Number of shortest paths

Question

Here is the problem:

Given the input n = 4 x = 5, we must imagine a chessboard that is 4 squares across (x-axis) and 5 squares tall (y-axis). (This input changes, all the up to n = 200 x = 200)

Then, we are asked to determine the minimum shortest path from the bottom left square on the board to the top right square on the board for the Knight (the Knight can move 2 spaces on one axis, then 1 space on the other axis).

My current ideas:

Use a 2d array to store all the possible moves, perform breadth-first search(BFS) on the 2d array to find the shortest path.

Floyd-Warshall shortest path algorithm.

Create an adjacency list and perform BFS on that (but I think this would be inefficient).

To be honest though I don't really have a solid grasp on the logic.

Can anyone help me with psuedocode, python code, or even just a logical walk-through of the problem?

Answer 1

BFS is efficient enough for this problem as it's complexity is O(n*x) since you explore each cell only one time. For keeping the number of shortest paths, you just have to keep an auxiliary array to save them.

You can also use A* to solve this faster but it's not necessary in this case because it is a programming contest problem.

dist = {}
ways = {}

def bfs():
    start = 1,1
    goal = 6,6

    queue = [start]
    dist[start] = 0
    ways[start] = 1

    while len(queue):
        cur = queue[0]
        queue.pop(0)
        if cur == goal:
            print "reached goal in %d moves and %d ways"%(dist[cur],ways[cur])
            return

        for move in [ (1,2),(2,1),(-1,-2),(-2,-1),(1,-2),(-1,2),(-2,1),(2,-1) ]:
            next_pos = cur[0]+move[0], cur[1]+move[1]
            if next_pos[0] > goal[0] or next_pos[1] > goal[1] or next_pos[0] < 1 or next_pos[1] < 1:
                continue
            if next_pos in dist and dist[next_pos] == dist[cur]+1:
                ways[next_pos] += ways[cur]
            if next_pos not in dist:
                dist[next_pos] = dist[cur]+1
                ways[next_pos] = ways[cur]
                queue.append(next_pos)

bfs()

Output

reached goal in 4 moves and 4 ways

Note that the number of ways to reach the goal can get exponentially big

Answer 2

I suggest:

1. Use BFS backwards from the target location to calculate (in just O(nx) total time) the minimum distance to the target (x, n) in knight's moves from each other square. For each starting square (i, j), store this distance in d[i][j].
2. Calculate c[i][j], the number of minimum-length paths starting at (i, j) and ending at the target (x, n), recursively as follows:
   • c[x][n] = 1
   • c[i][j] = the sum of c[p][q] over all (p, q) such that both
     • (p, q) is a knight's-move-neighbour of (i, j), and
     • d[p][q] = d[i][j]-1.

Use memoisation in step 2 to keep the recursion from taking exponential time. Alternatively, you can compute c[][] bottom-up with a slightly modified second BFS (also backwards) as follows:

c = x by n array with each entry initially 0;
seen = x by n array with each entry initially 0;
s = createQueue();
push(s, (x, n));

while (notEmpty(s)) {
    (i, j) = pop(s);
    for (each location (p, q) that is a knight's-move-neighbour of (i, j) {
        if (d[p][q] == d[i][j] + 1) {
            c[p][q] = c[p][q] + c[i][j];
            if (seen[p][q] == 0) {
                push(s, (p, q));
                seen[p][q] = 1;
            }
        }
    }
}

The idea here is to always compute c[][] values for all positions having some given distance from the target before computing any c[][] value for a position having a larger distance, as the latter depend on the former.

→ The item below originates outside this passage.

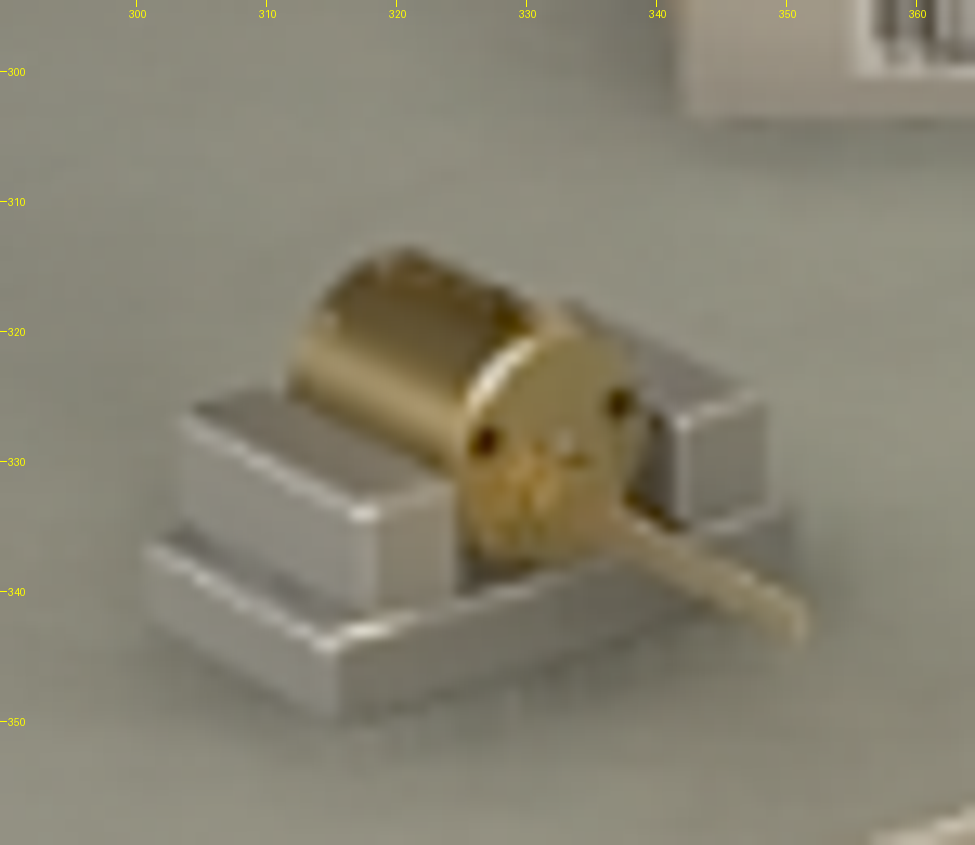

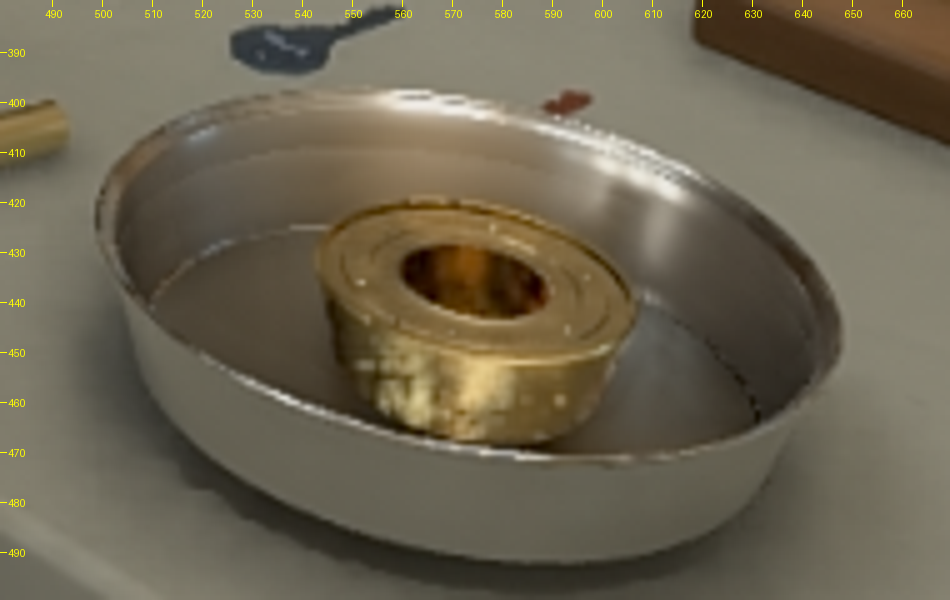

The length of a shortest path will be d[1][1], and the number of such shortest paths will be c[1][1]. Total computation time is O(nx), which is clearly best-possible in an asymptotic sense.

Answer 3

Try something. Draw boards of the following sizes: 1x1, 2x2, 3x3, 4x4, and a few odd ones like 2x4 and 3x4. Starting with the smallest board and working to the largest, start at the bottom left corner and write a 0, then find all moves from zero and write a 1, find all moves from 1 and write a 2, etc. Do this until there are no more possible moves.

After doing this for all 6 boards, you should have noticed a pattern: Some squares couldn't be moved to until you got a larger board, but once a square was "discovered" (ie could be reached), the number of minimum moves to that square was constant for all boards not smaller than the board on which it was first discovered. (Smaller means less than n OR less than x, not less than (n * x) )

This tells something powerful, anecdotally. All squares have a number associated with them that must be discovered. This number is a property of the square, NOT the board, and is NOT dependent on size/shape of the board. It is always true. However, if the square cannot be reached, then obviously the number is not applicable.

So you need to find the number of every square on a 200x200 board, and you need a way to see if a board is a subset of another board to determine if a square is reachable.

Remember, in these programming challenges, some questions that are really hard can be solved in O(1) time by using lookup tables. I'm not saying this one can, but keep that trick in mind. For this one, pre-calculating the 200x200 board numbers and saving them in an array could save a lot of time, whether it is done only once on first run or run before submission and then the results are hard coded in.

If the problem needs move sequences rather than number of moves, the idea is the same: save move sequences with the numbers.

Answer 4

My approach to this question would be backtracking as the number of squares in the x-axis and y-axis are different.

Note: Backtracking algorithms can be slow for certain cases and fast for the other

Create a 2-d Array for the chess-board. You know the staring index and the final index. To reach to the final index u need to keep close to the diagonal that's joining the two indexes.

From the starting index see all the indexes that the knight can travel to, choose the index which is closest to the diagonal indexes and keep on traversing, if there is no way to travel any further backtrack one step and move to the next location available from there.

PS : This is a bit similar to a well known problem Knight's Tour, in which choosing any starting point you have to find that path in which the knight whould cover all squares. I have codes this as a java gui application, I can send you the link if you want any help

Hope this helps!!